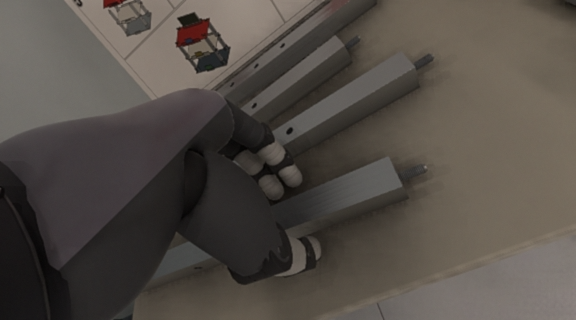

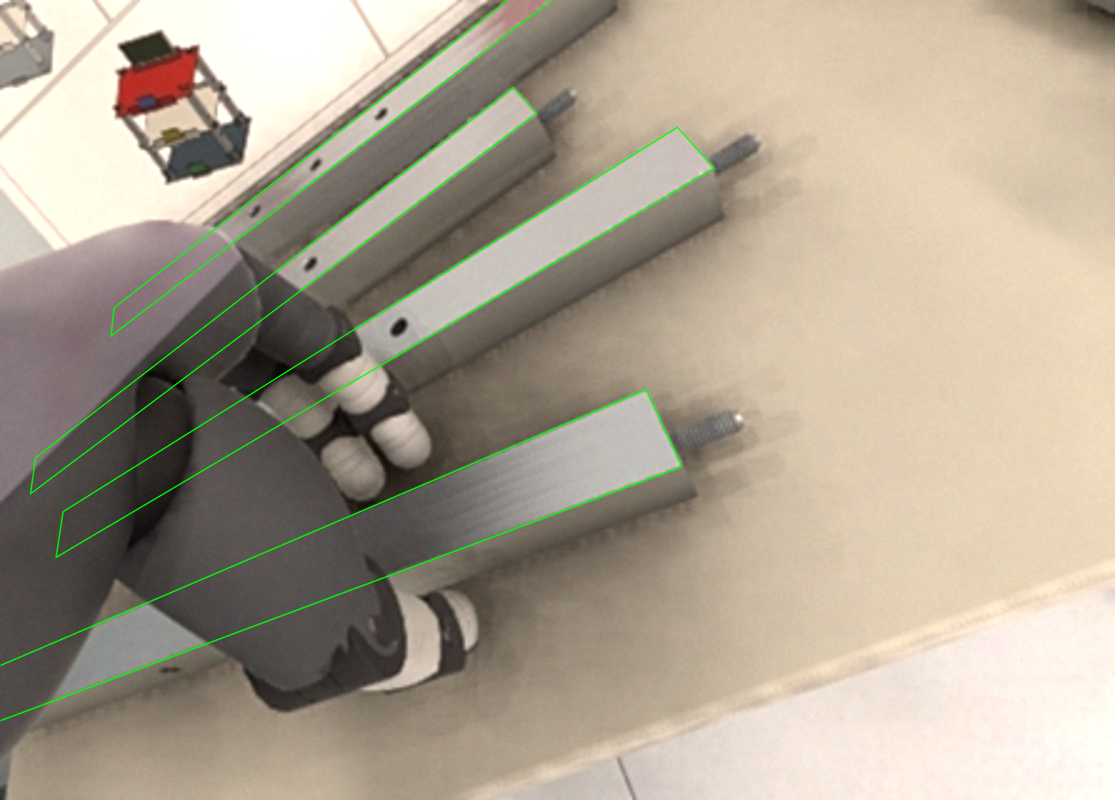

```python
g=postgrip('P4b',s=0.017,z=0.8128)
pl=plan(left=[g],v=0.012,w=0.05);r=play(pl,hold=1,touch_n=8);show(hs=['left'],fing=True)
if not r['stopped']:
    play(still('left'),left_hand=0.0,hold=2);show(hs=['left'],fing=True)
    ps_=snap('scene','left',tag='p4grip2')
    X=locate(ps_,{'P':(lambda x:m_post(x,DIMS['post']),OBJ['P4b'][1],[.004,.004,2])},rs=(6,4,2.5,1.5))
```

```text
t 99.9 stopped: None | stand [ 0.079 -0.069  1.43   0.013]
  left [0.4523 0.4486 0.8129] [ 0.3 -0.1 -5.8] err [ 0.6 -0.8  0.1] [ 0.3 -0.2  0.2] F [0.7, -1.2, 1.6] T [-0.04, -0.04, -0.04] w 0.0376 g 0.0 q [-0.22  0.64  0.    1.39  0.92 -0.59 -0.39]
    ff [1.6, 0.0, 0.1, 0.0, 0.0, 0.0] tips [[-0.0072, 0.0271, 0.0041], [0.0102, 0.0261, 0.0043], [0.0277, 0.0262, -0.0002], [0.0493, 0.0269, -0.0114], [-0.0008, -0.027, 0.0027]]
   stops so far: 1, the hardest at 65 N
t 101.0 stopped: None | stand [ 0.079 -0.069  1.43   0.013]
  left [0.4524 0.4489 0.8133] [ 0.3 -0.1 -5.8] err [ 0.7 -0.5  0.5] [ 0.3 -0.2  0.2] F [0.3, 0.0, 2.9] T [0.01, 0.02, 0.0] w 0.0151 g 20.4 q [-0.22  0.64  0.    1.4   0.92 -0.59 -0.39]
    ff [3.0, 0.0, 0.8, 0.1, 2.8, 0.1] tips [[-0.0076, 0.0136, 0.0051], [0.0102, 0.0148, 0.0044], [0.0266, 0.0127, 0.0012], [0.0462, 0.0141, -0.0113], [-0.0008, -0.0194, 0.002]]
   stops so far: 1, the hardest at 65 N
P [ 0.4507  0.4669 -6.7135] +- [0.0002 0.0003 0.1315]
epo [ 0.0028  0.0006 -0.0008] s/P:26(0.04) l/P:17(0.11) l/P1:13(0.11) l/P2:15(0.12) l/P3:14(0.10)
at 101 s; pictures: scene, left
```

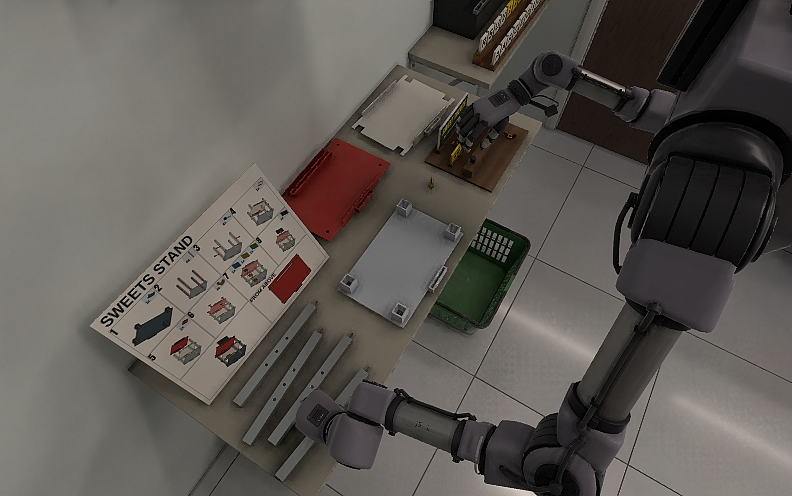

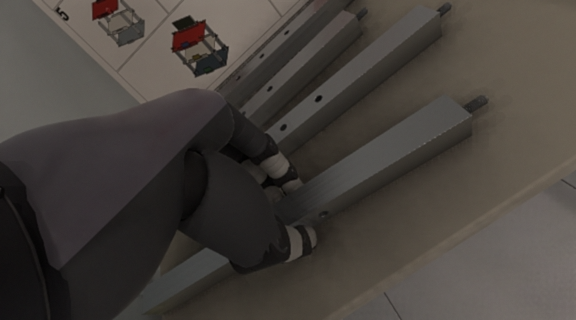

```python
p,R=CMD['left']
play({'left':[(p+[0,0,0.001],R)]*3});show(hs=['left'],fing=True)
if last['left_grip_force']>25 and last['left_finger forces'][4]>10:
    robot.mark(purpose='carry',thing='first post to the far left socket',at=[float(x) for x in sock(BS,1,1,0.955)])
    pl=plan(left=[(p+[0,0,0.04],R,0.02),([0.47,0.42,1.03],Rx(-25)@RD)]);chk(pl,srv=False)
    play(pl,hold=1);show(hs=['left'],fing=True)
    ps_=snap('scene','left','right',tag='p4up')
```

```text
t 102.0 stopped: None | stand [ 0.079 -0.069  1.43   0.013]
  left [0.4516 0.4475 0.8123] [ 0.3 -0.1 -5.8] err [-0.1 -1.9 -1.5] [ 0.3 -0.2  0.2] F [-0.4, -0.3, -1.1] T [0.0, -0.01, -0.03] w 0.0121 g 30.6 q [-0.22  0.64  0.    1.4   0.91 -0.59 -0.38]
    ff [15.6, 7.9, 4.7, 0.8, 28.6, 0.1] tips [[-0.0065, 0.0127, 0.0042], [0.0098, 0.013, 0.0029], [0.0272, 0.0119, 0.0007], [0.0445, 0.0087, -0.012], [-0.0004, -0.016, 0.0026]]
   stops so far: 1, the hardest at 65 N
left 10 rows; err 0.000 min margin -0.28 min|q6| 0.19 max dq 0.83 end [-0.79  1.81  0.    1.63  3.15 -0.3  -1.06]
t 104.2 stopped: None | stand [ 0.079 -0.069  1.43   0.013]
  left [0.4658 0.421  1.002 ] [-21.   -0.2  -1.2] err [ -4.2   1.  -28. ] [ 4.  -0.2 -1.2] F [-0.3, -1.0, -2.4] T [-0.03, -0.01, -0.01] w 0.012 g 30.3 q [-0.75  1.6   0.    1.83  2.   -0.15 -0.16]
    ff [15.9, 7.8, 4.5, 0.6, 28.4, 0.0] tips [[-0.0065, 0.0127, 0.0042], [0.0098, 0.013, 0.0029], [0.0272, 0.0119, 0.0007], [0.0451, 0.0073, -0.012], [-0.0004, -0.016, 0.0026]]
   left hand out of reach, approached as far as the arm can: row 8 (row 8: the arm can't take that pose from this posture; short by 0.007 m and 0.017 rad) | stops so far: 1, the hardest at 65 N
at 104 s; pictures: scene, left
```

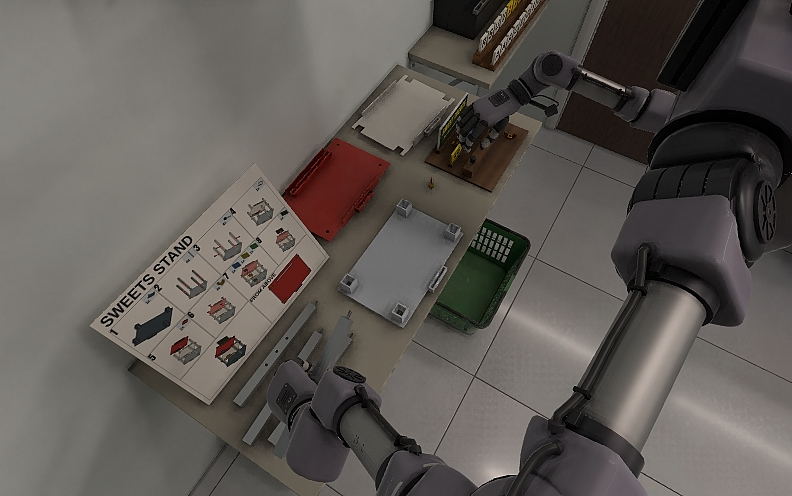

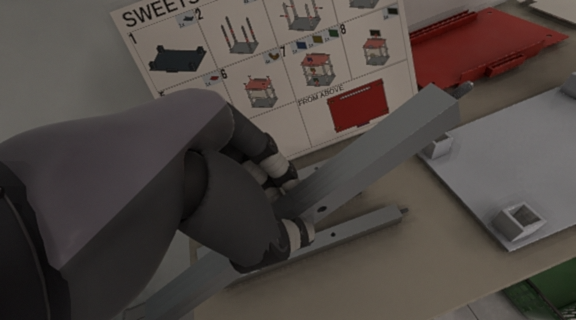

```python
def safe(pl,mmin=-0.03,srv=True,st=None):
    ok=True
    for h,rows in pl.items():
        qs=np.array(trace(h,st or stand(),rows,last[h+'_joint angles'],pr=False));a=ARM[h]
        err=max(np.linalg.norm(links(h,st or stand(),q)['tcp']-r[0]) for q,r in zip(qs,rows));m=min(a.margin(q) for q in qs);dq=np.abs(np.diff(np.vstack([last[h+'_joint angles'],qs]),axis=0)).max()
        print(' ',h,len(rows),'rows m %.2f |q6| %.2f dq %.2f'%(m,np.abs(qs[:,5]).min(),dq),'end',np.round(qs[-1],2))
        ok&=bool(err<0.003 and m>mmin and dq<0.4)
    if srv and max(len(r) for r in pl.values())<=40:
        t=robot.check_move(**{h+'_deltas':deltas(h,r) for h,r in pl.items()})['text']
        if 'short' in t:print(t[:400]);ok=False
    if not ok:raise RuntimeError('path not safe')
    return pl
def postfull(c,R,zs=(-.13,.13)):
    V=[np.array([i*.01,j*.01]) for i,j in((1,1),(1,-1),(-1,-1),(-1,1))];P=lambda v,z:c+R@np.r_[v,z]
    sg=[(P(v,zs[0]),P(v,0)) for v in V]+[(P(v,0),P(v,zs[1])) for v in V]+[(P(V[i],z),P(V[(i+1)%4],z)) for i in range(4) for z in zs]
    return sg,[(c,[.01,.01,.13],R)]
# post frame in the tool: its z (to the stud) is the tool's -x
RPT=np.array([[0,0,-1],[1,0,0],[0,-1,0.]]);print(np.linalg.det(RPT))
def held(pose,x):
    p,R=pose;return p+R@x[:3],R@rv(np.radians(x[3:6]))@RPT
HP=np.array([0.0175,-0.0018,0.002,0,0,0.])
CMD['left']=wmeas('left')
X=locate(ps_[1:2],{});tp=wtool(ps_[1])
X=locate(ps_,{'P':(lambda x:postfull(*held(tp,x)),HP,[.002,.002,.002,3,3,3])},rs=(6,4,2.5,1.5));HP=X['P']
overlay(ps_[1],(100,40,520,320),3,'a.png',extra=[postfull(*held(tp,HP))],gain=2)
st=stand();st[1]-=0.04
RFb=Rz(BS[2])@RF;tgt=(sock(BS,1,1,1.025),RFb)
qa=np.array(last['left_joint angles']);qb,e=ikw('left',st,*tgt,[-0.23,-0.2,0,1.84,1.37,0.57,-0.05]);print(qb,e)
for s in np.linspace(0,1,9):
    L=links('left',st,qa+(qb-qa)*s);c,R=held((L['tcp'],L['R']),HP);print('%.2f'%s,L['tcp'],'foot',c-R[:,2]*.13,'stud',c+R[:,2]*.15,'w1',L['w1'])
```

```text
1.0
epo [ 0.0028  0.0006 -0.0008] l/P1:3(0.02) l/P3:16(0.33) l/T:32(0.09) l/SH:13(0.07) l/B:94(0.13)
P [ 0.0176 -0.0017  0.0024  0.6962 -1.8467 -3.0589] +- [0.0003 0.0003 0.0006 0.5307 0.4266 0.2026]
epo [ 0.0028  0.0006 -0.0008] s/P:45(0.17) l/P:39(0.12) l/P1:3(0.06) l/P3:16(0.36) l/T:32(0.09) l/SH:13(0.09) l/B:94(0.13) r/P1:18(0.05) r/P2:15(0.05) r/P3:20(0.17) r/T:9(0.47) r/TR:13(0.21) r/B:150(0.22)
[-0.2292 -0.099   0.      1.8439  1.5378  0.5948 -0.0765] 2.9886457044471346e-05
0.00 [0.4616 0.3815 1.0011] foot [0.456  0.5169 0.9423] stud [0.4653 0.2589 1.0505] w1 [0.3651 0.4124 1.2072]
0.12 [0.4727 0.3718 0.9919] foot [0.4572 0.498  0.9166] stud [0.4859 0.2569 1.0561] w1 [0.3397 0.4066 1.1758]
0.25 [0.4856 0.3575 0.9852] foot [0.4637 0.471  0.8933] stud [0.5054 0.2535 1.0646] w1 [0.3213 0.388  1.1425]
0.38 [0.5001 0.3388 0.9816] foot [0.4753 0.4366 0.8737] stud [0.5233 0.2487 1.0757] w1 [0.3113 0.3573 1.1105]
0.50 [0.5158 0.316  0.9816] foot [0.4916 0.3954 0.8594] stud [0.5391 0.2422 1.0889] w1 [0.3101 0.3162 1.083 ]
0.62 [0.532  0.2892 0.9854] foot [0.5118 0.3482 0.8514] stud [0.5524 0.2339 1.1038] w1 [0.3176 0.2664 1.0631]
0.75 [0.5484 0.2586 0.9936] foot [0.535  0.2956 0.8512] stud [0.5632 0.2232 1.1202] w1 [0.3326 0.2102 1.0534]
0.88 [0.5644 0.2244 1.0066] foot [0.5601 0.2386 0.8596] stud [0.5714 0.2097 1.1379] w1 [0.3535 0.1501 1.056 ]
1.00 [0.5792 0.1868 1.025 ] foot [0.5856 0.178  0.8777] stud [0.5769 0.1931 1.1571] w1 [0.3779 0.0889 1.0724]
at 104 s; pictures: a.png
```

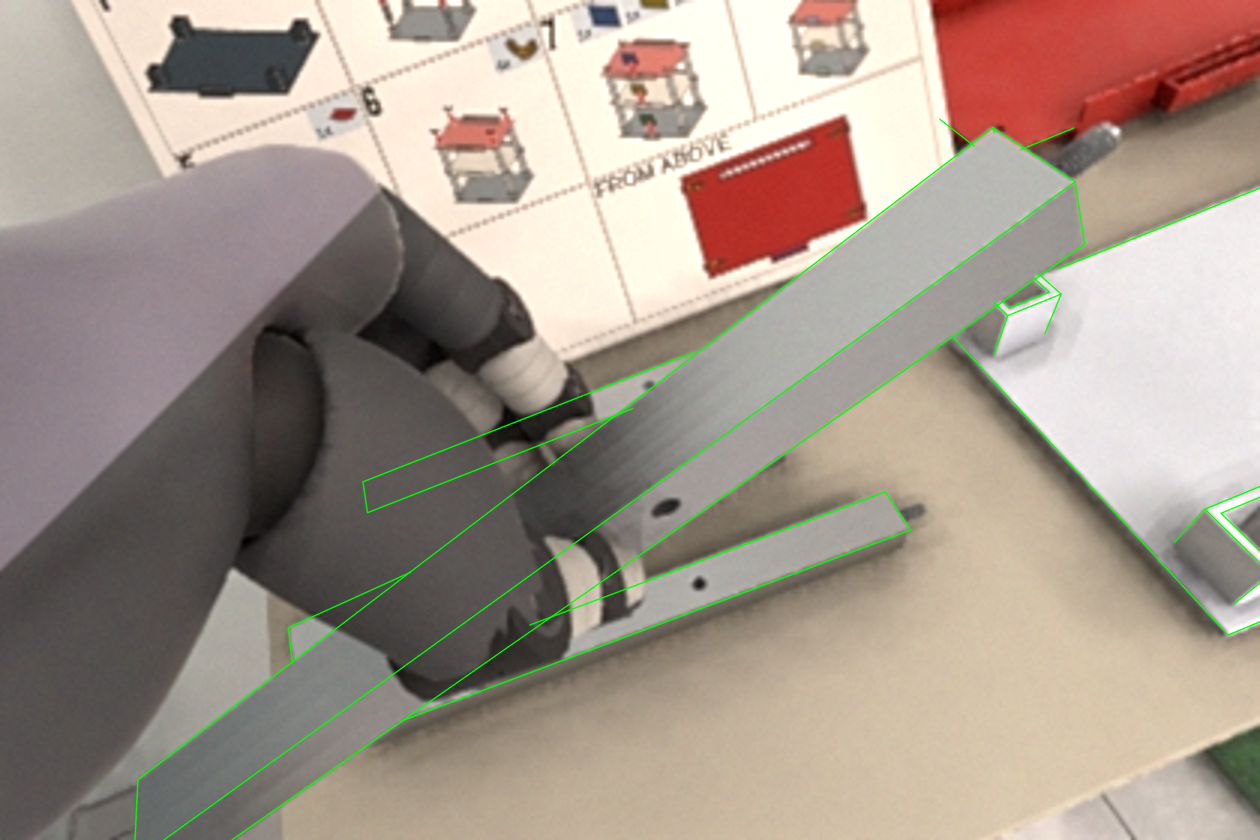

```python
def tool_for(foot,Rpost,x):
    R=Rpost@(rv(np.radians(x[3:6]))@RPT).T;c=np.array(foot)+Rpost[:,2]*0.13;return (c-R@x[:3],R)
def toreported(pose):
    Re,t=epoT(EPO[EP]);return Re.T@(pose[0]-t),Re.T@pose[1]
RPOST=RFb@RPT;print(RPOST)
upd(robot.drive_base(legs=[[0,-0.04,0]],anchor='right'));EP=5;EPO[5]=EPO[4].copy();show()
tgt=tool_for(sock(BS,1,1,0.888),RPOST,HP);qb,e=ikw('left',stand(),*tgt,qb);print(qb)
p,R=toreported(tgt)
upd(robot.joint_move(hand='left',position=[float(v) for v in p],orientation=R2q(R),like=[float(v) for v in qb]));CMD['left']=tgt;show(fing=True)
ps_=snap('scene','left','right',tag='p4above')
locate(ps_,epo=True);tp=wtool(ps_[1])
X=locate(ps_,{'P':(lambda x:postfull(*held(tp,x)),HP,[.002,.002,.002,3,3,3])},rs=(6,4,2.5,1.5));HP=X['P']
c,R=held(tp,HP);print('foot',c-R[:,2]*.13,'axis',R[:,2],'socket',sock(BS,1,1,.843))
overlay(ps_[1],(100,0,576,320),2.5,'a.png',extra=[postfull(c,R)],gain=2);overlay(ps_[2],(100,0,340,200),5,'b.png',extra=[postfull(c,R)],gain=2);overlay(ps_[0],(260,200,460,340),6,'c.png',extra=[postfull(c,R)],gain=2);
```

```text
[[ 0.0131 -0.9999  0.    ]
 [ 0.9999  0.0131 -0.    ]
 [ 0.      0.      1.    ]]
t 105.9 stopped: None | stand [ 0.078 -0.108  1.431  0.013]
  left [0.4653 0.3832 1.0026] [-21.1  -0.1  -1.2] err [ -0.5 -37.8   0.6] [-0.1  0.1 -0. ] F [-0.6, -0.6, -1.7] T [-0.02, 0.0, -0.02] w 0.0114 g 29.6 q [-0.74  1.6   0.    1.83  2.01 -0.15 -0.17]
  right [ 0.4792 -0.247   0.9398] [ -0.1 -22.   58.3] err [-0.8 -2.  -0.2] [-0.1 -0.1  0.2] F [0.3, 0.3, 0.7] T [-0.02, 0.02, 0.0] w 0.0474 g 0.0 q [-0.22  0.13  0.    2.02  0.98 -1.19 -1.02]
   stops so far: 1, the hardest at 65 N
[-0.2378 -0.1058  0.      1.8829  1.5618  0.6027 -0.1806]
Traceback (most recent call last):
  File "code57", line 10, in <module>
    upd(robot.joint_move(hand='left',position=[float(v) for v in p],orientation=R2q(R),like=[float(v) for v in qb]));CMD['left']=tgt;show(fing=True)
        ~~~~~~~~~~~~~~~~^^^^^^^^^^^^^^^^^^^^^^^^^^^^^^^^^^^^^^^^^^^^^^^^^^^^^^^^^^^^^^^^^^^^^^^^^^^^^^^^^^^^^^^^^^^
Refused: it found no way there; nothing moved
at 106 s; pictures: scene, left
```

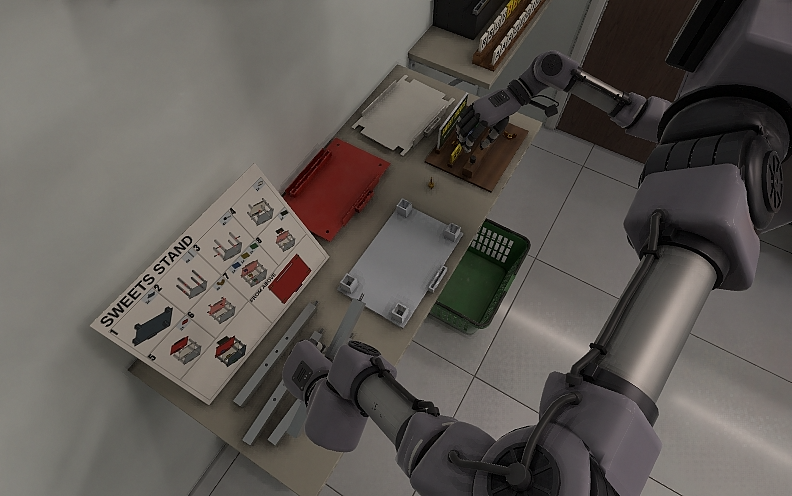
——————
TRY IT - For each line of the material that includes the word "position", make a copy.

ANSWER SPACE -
upd(robot.joint_move(hand='left',position=[float(v) for v in p],orientation=R2q(R),like=[float(v) for v in qb]));CMD['left']=tgt;show(fing=True)
    upd(robot.joint_move(hand='left',position=[float(v) for v in p],orientation=R2q(R),like=[float(v) for v in qb]));CMD['left']=tgt;show(fing=True)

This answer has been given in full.